I don’t know if this is true, but somewhere I read that the Northridge Earthquake 21 years ago today was a 7.1, but the Clinton Administration downgraded it below a 7.0. The reason: the government would have to kick in a lot more money if the “official” Richter reading was 7.0 or higher.
I don’t know if this story is true or is just BS, but where the Clintons are concerned, you never know.
One of the strange things about the Whittier Narrows Earthquake was how it trashed some things in our house and spared others. Bookcases, shelving, and other objects oriented along an East-West axis were trashed and smashed into the floor. Others oriented along a North-South axis remained upright and most of the objects were unharmed aside from jumping around. The kitchen cabinets and the refrigerator-freezer were emptied into the floor, smashed, broken, and stirred with a sickly sweet smell from some of the alcohol and kitchen ingredients all not so gently stirred together. Fortunately a lot of antique glassware went entirely unharmed, because they were on the North-South shelving.

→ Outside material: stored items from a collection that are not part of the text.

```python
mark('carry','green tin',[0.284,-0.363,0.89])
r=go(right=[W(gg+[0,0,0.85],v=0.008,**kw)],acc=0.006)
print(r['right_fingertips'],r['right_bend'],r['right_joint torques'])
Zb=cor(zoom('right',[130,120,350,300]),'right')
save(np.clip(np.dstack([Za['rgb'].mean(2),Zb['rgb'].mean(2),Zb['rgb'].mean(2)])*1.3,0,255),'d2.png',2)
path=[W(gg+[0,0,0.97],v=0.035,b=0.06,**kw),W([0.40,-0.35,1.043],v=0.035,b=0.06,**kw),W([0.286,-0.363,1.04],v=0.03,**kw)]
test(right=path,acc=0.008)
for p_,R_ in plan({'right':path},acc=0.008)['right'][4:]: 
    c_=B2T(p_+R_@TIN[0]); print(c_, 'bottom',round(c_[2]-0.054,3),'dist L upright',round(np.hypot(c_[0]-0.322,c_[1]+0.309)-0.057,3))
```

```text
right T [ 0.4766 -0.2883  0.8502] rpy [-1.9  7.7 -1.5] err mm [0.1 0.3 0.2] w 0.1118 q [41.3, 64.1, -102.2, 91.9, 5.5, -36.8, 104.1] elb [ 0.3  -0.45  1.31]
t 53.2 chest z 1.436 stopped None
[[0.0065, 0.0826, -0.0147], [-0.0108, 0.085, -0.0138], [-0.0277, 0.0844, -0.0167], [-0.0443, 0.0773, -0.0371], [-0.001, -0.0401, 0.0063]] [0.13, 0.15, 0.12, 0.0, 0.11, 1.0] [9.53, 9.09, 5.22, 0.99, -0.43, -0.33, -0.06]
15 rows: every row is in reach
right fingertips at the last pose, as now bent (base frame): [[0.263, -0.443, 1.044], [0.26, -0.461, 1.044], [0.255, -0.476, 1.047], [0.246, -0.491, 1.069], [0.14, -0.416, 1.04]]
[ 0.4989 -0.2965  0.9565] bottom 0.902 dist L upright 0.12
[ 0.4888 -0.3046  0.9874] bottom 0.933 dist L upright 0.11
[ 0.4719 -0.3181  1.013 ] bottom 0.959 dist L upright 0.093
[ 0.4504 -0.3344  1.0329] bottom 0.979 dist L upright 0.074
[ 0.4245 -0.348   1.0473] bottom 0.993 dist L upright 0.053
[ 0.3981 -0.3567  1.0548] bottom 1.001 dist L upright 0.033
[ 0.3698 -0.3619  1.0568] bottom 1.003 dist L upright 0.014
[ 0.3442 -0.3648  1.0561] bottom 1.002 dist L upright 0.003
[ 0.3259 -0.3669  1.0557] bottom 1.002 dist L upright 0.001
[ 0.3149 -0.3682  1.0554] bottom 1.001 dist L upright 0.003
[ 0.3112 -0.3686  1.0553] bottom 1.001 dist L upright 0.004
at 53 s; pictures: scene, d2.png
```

I had been working about 30 hours on an all night project, so I had just gone to sleep after seeing my spouse off to work when I was so rudely thrown out of the bed. My spouse was by this time safely in an office on the upper floors of the tallest skyscraper in the San Fernando Valley. All of the workers were sent home as a precaution. My spouse found me setting up the tent with all of the amenities in the backyard and wasn’t too happy about sleeping there for the next couple of days. I finally consented to the repeated demands to move back indoors to the bedroom, while I warned the anticipated potential 72 hour major aftershock was still due to come. As a precaution, I left the tent up and took more than a little ribbing for doing so. Sure enough, no sooner than we finally started to get some deep sleep for the first time in days and BANG! It took a few minutes for the shaking of the house and the aftershocks to quiet down. No more complaints from the spouse about roughing it outdoors in the tent...(grin).